I think it depends on the algorithm you want to use right now. For example, random forest and GBT have both categorical FeaturesInfo as parameter, check it here:

https://spark.apache.org/docs/1.4.0/api/scala/index.html#org.apache.spark.mllib.tree.RandomForest $

for example:

categoricalFeaturesInfo = Map[Int, Int]((1,2),(2,5))

actually says that the second column of your functions (the index starts at 0, so 1 is the second column) is categorical with 2 levels, and the third is a categorical function with 5 levels. You can specify these parameters when you train your RandomForest or GBT.

You need to make sure your levels are mapped to 0,1,2 ... so if you have something like ("good", "average", "bad"), match it (0,1,2) .

Now in your case you want to use LogisticRegressionWithLBFGS. In this case, my suggestion is to actually convert categorical columns to dummy columns. For example, one column with three levels ("good", "medium", "bad") in 3 columns with 1/0, depending on which one falls. I don't have an example to work with, so here is a sample code in scala that should work:

 val dummygen = (data : DataFrame, col:Array[String]) => { var temp = data for(i <- 0 until col.length) { val N = data.select(col(i)).distinct.count.toInt for (j<- 0 until N) temp = temp.withColumn(col(i) + "_" + j.toString, callUDF(index(j), DoubleType, data(col(i)))) } temp } val index = (value:Double) => {(a:Double) => { if (value==a) { 1 } else{ 0 } }} 

What can you name:

 val results = dummygen(data, Array("CategoricalColumn1","CategoricalColumn2")) 

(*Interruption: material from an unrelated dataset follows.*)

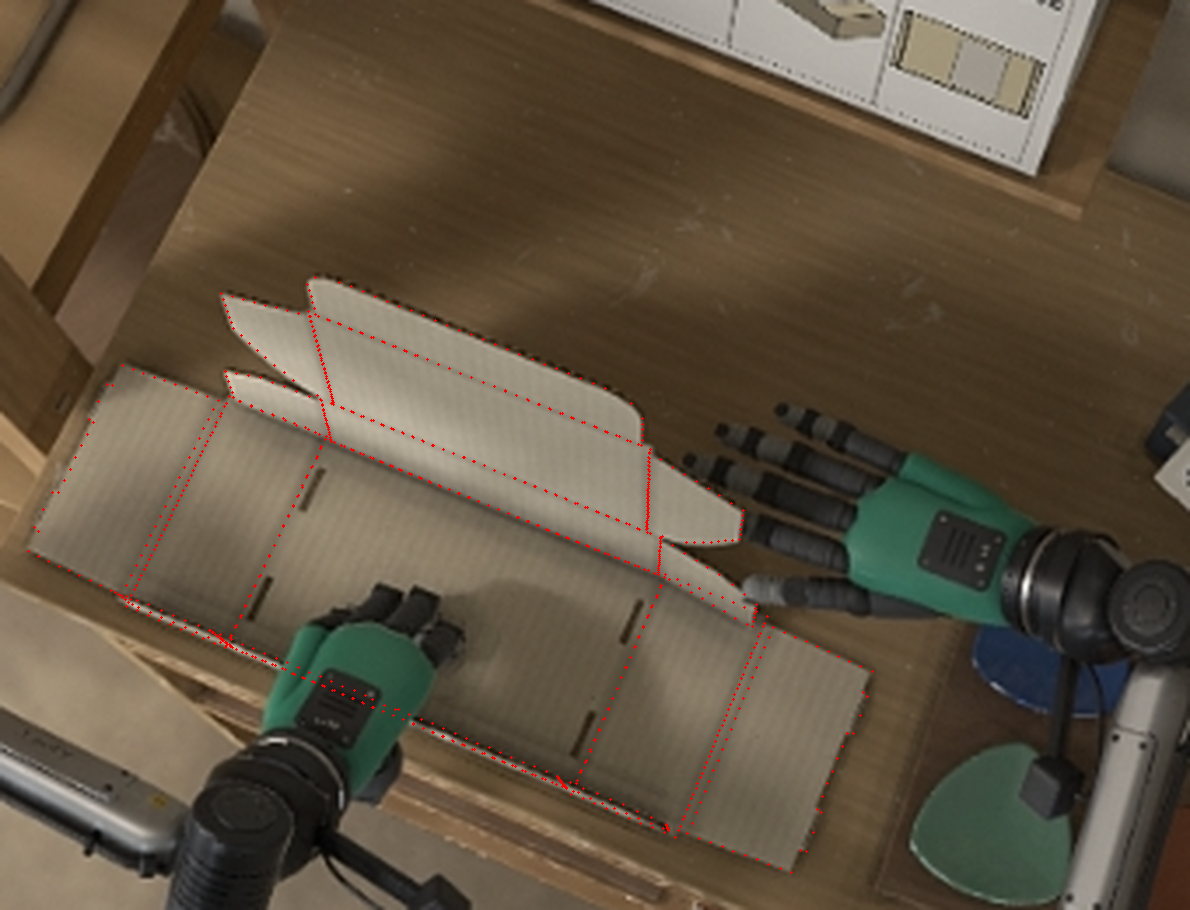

Here I do it for a list of categorical columns (just in case, if there is more than 1 in the list of your functions). The first "cycle" goes through each categorical column, the second "for cycle" goes through each level in the column and creates the number of columns equal to the number of levels for each column.

Important!!! that it assumes that you first matched them with 0,1,2 ...

You can then start your LogisticRegressionWithLBFGS with this set of new features. This approach also helps with SVM.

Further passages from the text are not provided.